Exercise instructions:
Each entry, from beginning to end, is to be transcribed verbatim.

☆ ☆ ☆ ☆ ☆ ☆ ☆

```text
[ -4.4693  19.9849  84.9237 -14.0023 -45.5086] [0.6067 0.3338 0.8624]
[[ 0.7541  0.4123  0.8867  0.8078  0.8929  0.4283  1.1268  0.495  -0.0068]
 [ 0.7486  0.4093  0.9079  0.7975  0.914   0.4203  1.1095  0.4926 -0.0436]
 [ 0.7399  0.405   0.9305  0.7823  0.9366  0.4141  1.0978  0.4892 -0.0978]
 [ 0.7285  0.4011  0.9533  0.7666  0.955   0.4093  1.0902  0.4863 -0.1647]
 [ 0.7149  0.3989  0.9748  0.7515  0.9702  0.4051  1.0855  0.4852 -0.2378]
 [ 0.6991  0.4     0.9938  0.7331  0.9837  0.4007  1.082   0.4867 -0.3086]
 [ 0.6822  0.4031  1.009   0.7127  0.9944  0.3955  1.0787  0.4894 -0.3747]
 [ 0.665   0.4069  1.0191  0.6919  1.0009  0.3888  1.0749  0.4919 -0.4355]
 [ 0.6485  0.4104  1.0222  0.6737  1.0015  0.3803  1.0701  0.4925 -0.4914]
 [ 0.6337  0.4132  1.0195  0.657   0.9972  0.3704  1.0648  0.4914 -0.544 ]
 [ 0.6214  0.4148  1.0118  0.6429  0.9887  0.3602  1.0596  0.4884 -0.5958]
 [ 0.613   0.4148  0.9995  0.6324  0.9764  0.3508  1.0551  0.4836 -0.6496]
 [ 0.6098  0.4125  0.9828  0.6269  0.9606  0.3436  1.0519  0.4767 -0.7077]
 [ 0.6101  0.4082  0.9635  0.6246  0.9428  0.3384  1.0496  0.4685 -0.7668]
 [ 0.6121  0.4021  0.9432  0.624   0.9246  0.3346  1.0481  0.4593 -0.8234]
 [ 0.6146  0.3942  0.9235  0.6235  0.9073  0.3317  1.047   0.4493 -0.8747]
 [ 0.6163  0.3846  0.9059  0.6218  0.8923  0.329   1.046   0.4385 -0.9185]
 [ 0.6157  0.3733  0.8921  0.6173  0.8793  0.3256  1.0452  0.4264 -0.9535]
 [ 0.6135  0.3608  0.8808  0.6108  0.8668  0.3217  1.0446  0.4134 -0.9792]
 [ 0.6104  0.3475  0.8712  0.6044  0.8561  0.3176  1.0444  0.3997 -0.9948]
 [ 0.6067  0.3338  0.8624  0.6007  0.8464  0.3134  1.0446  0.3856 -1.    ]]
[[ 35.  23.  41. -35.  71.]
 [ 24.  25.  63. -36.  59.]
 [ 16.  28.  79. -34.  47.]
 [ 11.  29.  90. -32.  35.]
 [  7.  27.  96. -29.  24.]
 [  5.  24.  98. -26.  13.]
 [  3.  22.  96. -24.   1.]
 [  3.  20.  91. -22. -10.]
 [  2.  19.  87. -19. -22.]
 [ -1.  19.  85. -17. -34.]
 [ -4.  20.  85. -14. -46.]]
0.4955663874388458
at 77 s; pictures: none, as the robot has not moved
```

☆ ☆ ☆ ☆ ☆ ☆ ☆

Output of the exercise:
```text
[ -4.4693  19.9849  84.9237 -14.0023 -45.5086] [0.6067 0.3338 0.8624]
[[ 0.7541  0.4123  0.8867  0.8078  0.8929  0.4283  1.1268  0.495  -0.0068]
 [ 0.7486  0.4093  0.9079  0.7975  0.914   0.4203  1.1095  0.4926 -0.0436]
 [ 0.7399  0.405   0.9305  0.7823  0.9366  0.4141  1.0978  0.4892 -0.0978]
 [ 0.7285  0.4011  0.9533  0.7666  0.955   0.4093  1.0902  0.4863 -0.1647]
 [ 0.7149  0.3989  0.9748  0.7515  0.9702  0.4051  1.0855  0.4852 -0.2378]
 [ 0.6991  0.4     0.9938  0.7331  0.9837  0.4007  1.082   0.4867 -0.3086]
 [ 0.6822  0.4031  1.009   0.7127  0.9944  0.3955  1.0787  0.4894 -0.3747]
 [ 0.665   0.4069  1.0191  0.6919  1.0009  0.3888  1.0749  0.4919 -0.4355]
 [ 0.6485  0.4104  1.0222  0.6737  1.0015  0.3803  1.0701  0.4925 -0.4914]
 [ 0.6337  0.4132  1.0195  0.657   0.9972  0.3704  1.0648  0.4914 -0.544 ]
 [ 0.6214  0.4148  1.0118  0.6429  0.9887  0.3602  1.0596  0.4884 -0.5958]
 [ 0.613   0.4148  0.9995  0.6324  0.9764  0.3508  1.0551  0.4836 -0.6496]
 [ 0.6098  0.4125  0.9828  0.6269  0.9606  0.3436  1.0519  0.4767 -0.7077]
 [ 0.6101  0.4082  0.9635  0.6246  0.9428  0.3384  1.0496  0.4685 -0.7668]
 [ 0.6121  0.4021  0.9432  0.624   0.9246  0.3346  1.0481  0.4593 -0.8234]
 [ 0.6146  0.3942  0.9235  0.6235  0.9073  0.3317  1.047   0.4493 -0.8747]
 [ 0.6163  0.3846  0.9059  0.6218  0.8923  0.329   1.046   0.4385 -0.9185]
 [ 0.6157  0.3733  0.8921  0.6173  0.8793  0.3256  1.0452  0.4264 -0.9535]
 [ 0.6135  0.3608  0.8808  0.6108  0.8668  0.3217  1.0446  0.4134 -0.9792]
 [ 0.6104  0.3475  0.8712  0.6044  0.8561  0.3176  1.0444  0.3997 -0.9948]
 [ 0.6067  0.3338  0.8624  0.6007  0.8464  0.3134  1.0446  0.3856 -1.    ]]
[[ 35.  23.  41. -35.  71.]
 [ 24.  25.  63. -36.  59.]
 [ 16.  28.  79. -34.  47.]
 [ 11.  29.  90. -32.  35.]
 [  7.  27.  96. -29.  24.]
 [  5.  24.  98. -26.  13.]
 [  3.  22.  96. -24.   1.]
 [  3.  20.  91. -22. -10.]
 [  2.  19.  87. -19. -22.]
 [ -1.  19.  85. -17. -34.]
 [ -4.  20.  85. -14. -46.]]
0.4955663874388458
at 77 s; pictures: none, as the robot has not moved
```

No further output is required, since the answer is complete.